Мир джаза находился где-то в стороне от мира Ли, и эта сторона деятельности Сашеньки его не интересовала. Но когда у того в доме и в семье возникла какая-то невыносимая ситуация, Ли, что с ним крайне редко бывало, активно, но так, чтобы об этом знали только он и Сашенька, вмешался в его судьбу и сначала отправил его на далекую крупную стройку в качестве постоянного представителя проектной фирмы — к своим друзьям, а затем, требуя от Сашеньки беспрекословного выполнения своих советов, организовал его переезд в Киев. Поскольку в те времена вся советская рать противостояла естественным желаниям «советских людей» переселиться в Москву и другие столицы, где жизнь была вкуснее, сытнее, теплее и интереснее, то перевести по службе, а не путем фиктивного или подлинного брака в столицу «радяньськой» Украины простого, нечиновного, не «закрытого», беспартийного инженера, к тому же — полуеврея, было практически невозможно. Ли увидел в «подправленной» им судьбе Сашеньки символ могущества своего интеллекта, способного выйти один на один с Системой и победить ее, причем по собственной инициативе, а не с помощью хорошо знакомых ему цепей «случайностей», подстроенных Хранителями его Судьбы. Любовь Ли к Сашеньке можно было сравнить с любовью ребенка к простой и безыскусной игрушке, сделанной своими руками и потому более дорогой, чем все то, чем наполнены магазины.

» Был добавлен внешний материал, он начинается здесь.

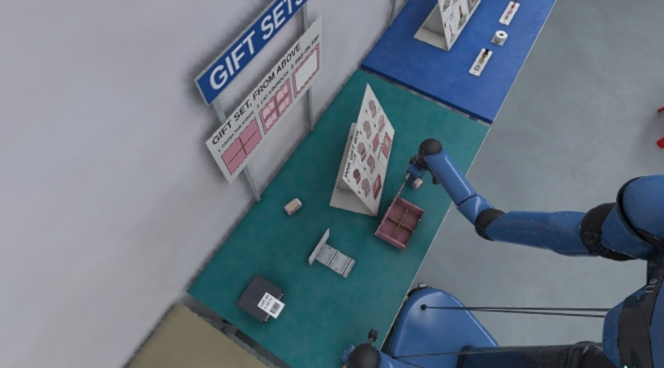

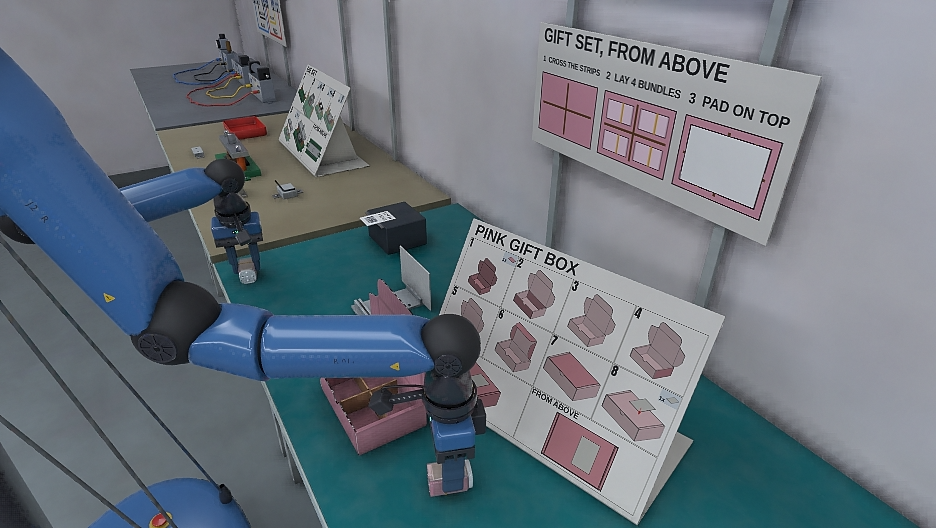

Ли налил по трети стакана вина и залюбовался этой живой водой, игравшей в его руках за тонким стеклом. Он слегка прикоснулся массивным дном своего стакана к кромке Сашиного, и тихий чистый звон проплыл по комнате.
— А там что, — и Ли своим стаканом показал направление к месту появления свечения, — есть какое-нибудь большое старое кладбище?
— Кладбище, говорите вы… — медленно протянул Сашенька, — ну что ж, можно, вероятно, и так назвать то, что там есть. Там Бабий Яр…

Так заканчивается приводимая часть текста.